Modeling and Prediction of Outcome for the Superovulation Stage in In-Vitro Fertilization(IVF)
|Yenkie KM1,2, Diwekar UM1,2* and Bhalerao V3|
|1Department of Bioengineering, University of Illinois, Chicago, IL 60607, USA|
|2Center for Uncertain Systems: Tools for Optimization & Management (CUSTOM), Vishwamitra Research Institute, Clarendon Hills, IL 60514, USA|
|3Jijamata Hospital, Nanded, Maharashtra, India|
|*Corresponding Author :||Urmila M Diwekar
Center for Uncertain Systems: Tools for Optimization & Management (CUSTOM)
Vishwamitra Research Institute, Clarendon Hills, IL 60514, USA
E-mail: [email protected]
|Received January 29, 2014; Accepted April 27, 2014; Published April 27, 2014|
|Citation: Yenkie KM, Diwekar UM, Bhalerao V (2014) Modeling and Prediction of Outcome for the Superovulation Stage in In-Vitro Fertilization (IVF). J Fertil In Vitro IVF Worldw Reprod Med Genet Stem Cell Biol 2:122. doi: 10.4172/jfiv.1000122|
|Copyright: © 2014 Yenkie KM, et al. This is an open-access article distributed under the terms of the Creative Commons Attribution License, which permits unrestricted use, distribution, and reproduction in any medium, provided the original author and source are credited.|
Background: IVF is divided into four stages: superovulation, egg-retrieval, fertilization and embryo transfer. The superovulation stage has specific protocols which include daily injections of hormones, decided by regular monitoring and testing involving cost intensive methods like ultrasound, to enable multiple ovulations per menstrual cycle.

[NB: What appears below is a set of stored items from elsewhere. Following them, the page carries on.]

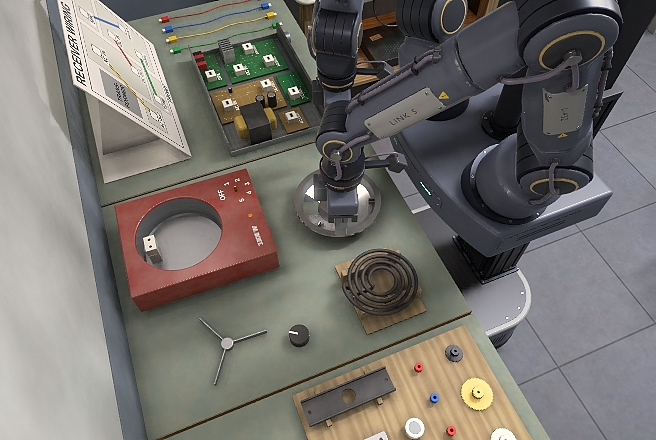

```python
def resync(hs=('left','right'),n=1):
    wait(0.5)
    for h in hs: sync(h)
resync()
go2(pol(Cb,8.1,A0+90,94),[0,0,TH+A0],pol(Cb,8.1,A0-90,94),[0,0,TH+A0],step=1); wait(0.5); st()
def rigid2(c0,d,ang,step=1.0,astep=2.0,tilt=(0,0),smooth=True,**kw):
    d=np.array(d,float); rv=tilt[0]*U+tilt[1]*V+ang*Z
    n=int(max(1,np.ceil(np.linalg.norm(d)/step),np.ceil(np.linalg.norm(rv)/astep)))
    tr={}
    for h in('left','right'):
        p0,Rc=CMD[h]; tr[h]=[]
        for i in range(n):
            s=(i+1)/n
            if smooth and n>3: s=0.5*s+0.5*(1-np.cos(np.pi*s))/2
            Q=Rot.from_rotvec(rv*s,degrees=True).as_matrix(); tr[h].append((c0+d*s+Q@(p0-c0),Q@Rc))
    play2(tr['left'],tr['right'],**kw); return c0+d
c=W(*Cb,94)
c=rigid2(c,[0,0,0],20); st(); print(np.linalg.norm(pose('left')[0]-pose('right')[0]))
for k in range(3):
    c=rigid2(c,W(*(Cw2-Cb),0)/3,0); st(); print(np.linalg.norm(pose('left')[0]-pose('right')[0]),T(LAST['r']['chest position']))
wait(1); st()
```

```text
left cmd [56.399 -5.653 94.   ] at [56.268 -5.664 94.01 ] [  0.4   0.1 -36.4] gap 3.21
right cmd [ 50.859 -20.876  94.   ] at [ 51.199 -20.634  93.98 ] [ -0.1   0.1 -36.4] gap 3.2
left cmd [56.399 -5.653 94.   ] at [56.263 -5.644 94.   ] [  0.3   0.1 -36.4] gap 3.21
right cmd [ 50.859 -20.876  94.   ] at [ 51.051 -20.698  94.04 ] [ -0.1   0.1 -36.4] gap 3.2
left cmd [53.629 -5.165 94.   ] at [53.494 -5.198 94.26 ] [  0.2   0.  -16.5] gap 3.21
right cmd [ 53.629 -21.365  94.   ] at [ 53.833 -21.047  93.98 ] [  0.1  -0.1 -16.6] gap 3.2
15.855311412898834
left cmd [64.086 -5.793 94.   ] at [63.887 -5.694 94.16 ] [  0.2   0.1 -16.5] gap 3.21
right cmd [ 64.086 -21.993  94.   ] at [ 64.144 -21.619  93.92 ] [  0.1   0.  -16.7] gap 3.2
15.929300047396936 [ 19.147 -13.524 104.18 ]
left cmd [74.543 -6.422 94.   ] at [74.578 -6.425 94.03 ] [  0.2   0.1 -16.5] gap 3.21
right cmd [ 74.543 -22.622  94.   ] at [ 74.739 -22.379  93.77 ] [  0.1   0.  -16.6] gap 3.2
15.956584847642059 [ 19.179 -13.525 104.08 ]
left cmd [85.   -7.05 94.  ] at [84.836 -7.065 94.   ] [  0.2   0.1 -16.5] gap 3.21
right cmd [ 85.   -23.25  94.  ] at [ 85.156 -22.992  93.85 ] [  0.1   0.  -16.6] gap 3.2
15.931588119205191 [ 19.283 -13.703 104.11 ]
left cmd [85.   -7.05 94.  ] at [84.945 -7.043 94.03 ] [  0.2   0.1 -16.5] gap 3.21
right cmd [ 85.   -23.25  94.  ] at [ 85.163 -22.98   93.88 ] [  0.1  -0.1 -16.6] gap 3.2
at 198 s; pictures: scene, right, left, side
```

However, there is a lack of systematic planning and hormonal dosage prediction for successful superovulation using apriori information.

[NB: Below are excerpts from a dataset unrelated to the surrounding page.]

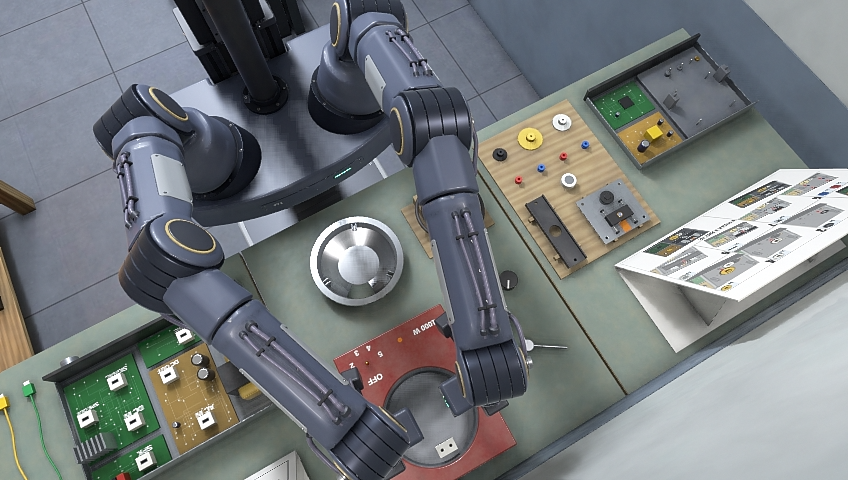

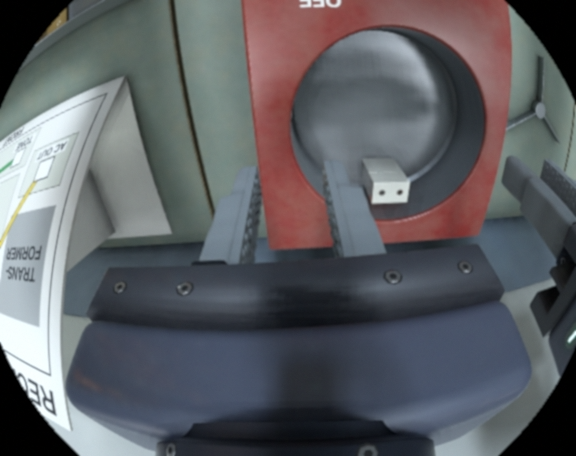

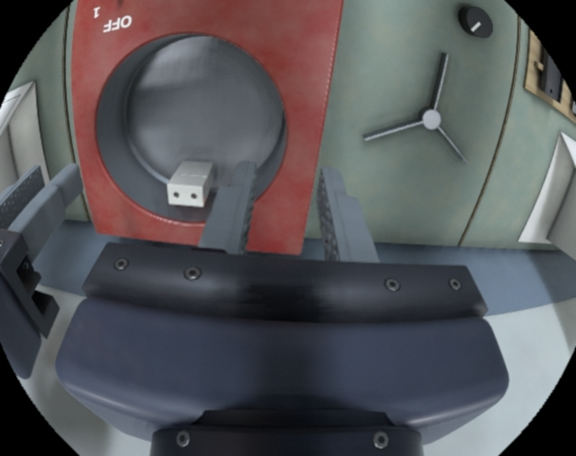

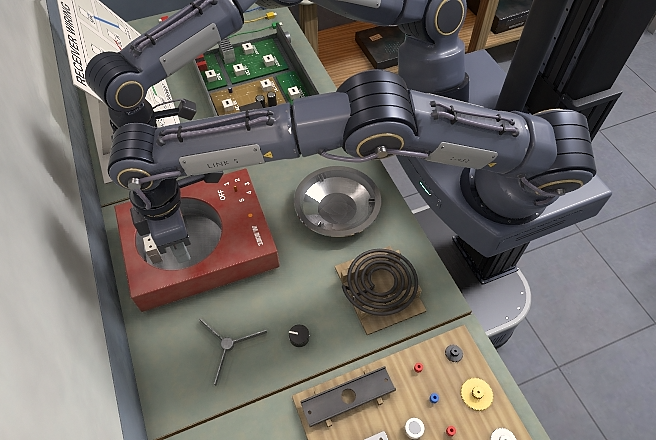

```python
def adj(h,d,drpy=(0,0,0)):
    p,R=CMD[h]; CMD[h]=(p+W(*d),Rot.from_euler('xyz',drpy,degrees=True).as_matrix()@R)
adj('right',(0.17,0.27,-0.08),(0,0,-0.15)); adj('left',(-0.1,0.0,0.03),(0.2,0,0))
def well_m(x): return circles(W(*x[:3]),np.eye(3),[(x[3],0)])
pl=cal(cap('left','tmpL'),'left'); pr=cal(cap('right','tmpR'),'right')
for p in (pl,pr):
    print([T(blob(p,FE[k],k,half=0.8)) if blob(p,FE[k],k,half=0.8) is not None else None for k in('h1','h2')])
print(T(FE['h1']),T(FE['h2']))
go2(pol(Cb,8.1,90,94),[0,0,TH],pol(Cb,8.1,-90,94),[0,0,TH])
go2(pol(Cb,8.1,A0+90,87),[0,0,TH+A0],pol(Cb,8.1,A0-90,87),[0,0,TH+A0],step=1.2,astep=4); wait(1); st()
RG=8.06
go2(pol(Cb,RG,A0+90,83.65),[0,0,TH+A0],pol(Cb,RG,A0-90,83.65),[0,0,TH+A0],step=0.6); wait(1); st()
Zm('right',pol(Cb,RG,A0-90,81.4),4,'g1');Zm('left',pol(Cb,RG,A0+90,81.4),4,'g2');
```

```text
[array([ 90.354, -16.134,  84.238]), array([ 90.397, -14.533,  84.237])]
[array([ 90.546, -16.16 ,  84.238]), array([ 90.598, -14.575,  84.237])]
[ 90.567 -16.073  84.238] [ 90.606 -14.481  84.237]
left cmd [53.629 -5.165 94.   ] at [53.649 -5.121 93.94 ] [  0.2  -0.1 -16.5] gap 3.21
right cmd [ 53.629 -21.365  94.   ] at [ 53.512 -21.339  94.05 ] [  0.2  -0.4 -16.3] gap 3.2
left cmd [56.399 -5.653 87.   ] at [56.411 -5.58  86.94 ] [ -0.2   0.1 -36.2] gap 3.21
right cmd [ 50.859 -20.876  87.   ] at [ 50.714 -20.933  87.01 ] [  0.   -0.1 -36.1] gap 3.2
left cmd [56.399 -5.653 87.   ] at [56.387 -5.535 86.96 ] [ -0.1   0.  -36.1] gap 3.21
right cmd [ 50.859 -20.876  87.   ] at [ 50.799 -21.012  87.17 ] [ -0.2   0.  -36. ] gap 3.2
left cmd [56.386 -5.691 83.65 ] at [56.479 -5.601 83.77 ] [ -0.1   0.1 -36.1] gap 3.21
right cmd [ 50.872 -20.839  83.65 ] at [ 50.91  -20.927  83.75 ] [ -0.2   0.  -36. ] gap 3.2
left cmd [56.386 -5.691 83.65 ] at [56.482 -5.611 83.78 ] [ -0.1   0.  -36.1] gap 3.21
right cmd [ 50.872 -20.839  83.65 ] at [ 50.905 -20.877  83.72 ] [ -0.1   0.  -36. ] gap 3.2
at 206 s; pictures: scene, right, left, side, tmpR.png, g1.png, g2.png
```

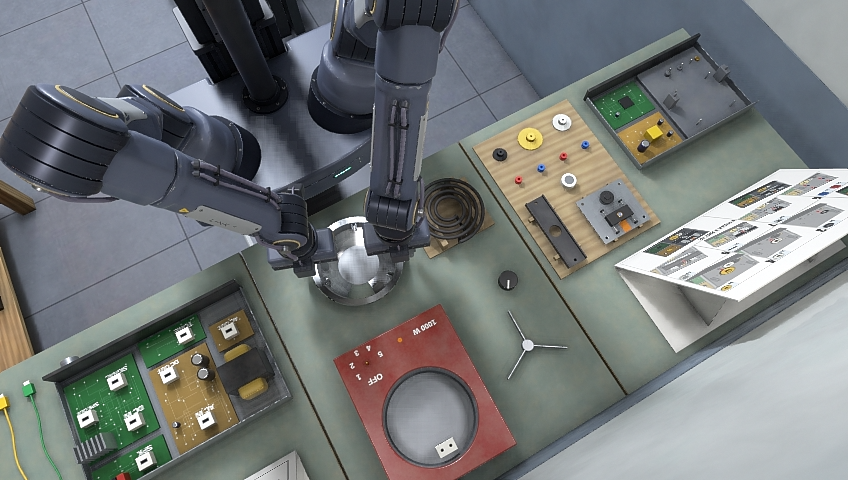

Methods: This work aims at developing a systematic outcome projection method for superovulation based on initial observations in an IVF cycle. The information about the size range and number of follicles was transformed to moment based information using the mathematical approach from crystallization literature. The follicle growth was modeled as a function of injected hormones and the properties of the follicles were represented in terms of moments. The model parameters were estimated using the data obtained from initial two days of observation. This information was used to project the follicle size distribution for the remaining cycle days.
Results and Conclusion: The model assumptions and its correlation to batch crystallization prove promising on comparison of the simulated follicle size and number to the observed data for the patients. The model prediction accuracy is determined by the statistical analysis of clinical data available for 50 superovulation cycles. Thus, it can act as an indicator for the success or failure of the ongoing superovulation stage in the IVF cycle and the decision whether to continue with the procedure or abandon it and start from donor eggs can be made, thus saving treatment cost and time on unsuccessful attempts.